Terry Gilliam talks about his next project:
The Damnation of Faust
by Phil Stubbs
Terry Gilliam is preparing to direct an opera. He's been asked to
direct The Damnation of Faust, by Berlioz, for English National Opera
for performances in Spring 2011. Note that this is not Gounod's Faust,
which ENO has scheduled for September 2010.
Berlioz's piece, first performed in 1846, is based on Goethe's Faust.
It is often performed in concert, but rarely as a fully-conceived opera
production. In fact, the first opera production was in 1893, 47 years after
its concert premiere.
There's a synopsis at the
Wikipedia page for La Damnation de Faust
The Faust legend has featured in Gilliam's work recently: in The
Imaginarium of Dr Parnassus, the eponymous hero found it difficult to
resist making deals with the devil, and paid the price for it!
In an interview this summer, the filmmaker said the following about his
|I have foolishly decided to do an opera. I have been asked
by the English National Opera to direct The Damnation of Faust.
I've been asked to direct operas before - but I have wisely turned
them down. My escape route - my defence mechanism - is that it is
an opera that has never been successful
so if it doesn't work,
it is Berlioz's fault
not mine. It's actually driving me crazy
because I'm moving to a territory that I'm a complete novice in. I'm
constantly thinking: I can do it on film easily; I know how to do
this. But on stage it's a different world. In six months' time I will
be 70 years old! This is terrifying. I thought maybe opera is something
I can deal with in my dotage. If it doesn't work, I guess I'll be
starving in my dotage!
I'm actually terrified because when I first heard it, I thought
this is nonsense, this is impossible. Because basically Berlioz had
written eight symphonic pieces. And then one day he decided to do
an opera, but he wanted to incorporate his eight symphonic pieces
in it. So the narrative is bouncing along happily, but suddenly it
stops, and we have six to eight minutes of a musical interlude.
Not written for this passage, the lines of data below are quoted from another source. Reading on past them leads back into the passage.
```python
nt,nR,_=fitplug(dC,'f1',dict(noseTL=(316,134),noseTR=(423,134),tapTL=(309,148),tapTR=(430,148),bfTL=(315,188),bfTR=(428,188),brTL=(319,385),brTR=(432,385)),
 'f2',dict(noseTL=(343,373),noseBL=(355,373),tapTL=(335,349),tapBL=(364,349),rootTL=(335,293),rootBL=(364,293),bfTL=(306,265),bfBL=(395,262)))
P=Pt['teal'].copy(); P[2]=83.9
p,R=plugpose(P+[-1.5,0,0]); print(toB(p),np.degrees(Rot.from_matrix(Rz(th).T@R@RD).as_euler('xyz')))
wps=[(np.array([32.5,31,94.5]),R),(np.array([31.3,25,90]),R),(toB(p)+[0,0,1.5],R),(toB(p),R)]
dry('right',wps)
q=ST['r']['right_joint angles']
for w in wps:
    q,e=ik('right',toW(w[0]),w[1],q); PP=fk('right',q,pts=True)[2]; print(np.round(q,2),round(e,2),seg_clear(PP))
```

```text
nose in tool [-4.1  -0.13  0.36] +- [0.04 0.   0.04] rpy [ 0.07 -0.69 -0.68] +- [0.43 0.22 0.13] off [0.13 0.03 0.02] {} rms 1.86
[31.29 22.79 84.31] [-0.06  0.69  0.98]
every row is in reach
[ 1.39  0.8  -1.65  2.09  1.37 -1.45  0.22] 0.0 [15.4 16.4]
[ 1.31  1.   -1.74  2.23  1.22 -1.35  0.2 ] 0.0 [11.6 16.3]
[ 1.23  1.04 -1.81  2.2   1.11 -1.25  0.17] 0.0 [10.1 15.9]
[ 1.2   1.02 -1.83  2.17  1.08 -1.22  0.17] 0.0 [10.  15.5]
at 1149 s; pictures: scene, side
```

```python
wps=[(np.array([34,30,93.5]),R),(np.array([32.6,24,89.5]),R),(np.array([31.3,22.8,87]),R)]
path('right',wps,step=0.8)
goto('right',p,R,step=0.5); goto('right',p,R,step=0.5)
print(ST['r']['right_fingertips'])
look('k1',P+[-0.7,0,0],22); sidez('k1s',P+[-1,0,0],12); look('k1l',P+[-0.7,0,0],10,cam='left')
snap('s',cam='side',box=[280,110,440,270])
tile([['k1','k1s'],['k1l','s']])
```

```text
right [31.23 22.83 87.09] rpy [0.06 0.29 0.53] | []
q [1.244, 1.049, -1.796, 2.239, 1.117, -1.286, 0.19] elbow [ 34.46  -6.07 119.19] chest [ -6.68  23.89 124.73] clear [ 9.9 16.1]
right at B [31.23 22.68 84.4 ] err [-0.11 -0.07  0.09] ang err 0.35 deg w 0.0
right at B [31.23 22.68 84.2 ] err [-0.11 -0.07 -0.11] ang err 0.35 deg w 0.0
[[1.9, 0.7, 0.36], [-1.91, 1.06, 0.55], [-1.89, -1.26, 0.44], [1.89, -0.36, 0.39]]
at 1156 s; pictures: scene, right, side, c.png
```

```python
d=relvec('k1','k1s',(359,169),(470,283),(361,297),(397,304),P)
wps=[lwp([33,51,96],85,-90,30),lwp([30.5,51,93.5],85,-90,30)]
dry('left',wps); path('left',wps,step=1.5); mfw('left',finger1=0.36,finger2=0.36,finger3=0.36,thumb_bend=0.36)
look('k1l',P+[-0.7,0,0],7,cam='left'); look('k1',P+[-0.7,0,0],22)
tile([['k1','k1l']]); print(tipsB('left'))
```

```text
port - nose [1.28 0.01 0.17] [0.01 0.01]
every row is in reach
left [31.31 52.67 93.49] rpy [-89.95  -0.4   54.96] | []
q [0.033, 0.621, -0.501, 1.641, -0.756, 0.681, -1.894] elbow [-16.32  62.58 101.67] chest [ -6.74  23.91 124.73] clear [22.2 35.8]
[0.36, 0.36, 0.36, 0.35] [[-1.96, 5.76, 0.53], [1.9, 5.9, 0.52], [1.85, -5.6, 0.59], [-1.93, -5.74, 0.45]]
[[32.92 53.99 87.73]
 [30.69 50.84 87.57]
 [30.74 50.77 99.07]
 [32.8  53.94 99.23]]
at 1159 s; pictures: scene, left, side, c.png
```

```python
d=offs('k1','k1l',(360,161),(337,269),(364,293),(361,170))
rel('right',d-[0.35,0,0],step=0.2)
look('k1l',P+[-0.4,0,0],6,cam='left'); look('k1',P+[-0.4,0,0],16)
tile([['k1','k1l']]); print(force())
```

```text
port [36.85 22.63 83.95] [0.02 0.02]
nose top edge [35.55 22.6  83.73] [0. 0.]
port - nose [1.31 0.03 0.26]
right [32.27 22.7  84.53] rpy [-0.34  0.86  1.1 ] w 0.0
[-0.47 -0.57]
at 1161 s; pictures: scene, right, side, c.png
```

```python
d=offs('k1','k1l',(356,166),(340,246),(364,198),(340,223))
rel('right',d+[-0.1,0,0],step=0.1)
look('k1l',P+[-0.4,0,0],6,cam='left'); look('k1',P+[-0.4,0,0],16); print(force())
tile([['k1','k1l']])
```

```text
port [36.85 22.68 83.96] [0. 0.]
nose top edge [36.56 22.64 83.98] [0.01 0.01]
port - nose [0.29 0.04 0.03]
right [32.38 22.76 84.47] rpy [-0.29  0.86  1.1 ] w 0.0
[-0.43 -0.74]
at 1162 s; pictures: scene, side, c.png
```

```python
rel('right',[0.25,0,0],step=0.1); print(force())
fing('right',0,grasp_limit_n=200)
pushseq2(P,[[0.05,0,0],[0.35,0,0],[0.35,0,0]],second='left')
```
And
then we're back to the story. I thought: this is madness. So I decided
to invent a story that would carry us through, so we'd all know where
we are going. I was laughing at a lot of it, it was stupid, I didn't
like the character of Faust at all. So I approached it with a rather
negative attitude. But now, the more I'm into it, I can't fight the
music, it's beautiful. Now I'm finding I've got myself into many traps
here. It's very clear what I'm doing in my mind, but the music overwhelms
me. I can't basically take the piss out of it. I've got to be serious
about this. You can't fight the music.
So it's this terrible battle between me and Berlioz. He's long
dead but his shadow's over everything. His music is covering everything
and I'm just this kid at 70 coming in to try to learn how to do this
new art form. In my world, it's a new art form.
Faust - it's the deal you do. It's the devil inside
you. You are always tempted - you want to be successful. We all want
to be famous, we all want to be rich. But the price of all of those
things can be horrible. I keep saying the worst thing that happens
to most filmmakers I know is to become successful. It's terrible because
then you want more of it. Once you have tasted and smelled it, you
just want more. It's terrible. Actually I need a subtitle, because
I'm turning Mephistopheles into the main character. Is it The Damnation
of Faust or the Mischief of Mephistopheles? I want Mephistopheles
to have all the fun in this one. Faust will be punished for many things.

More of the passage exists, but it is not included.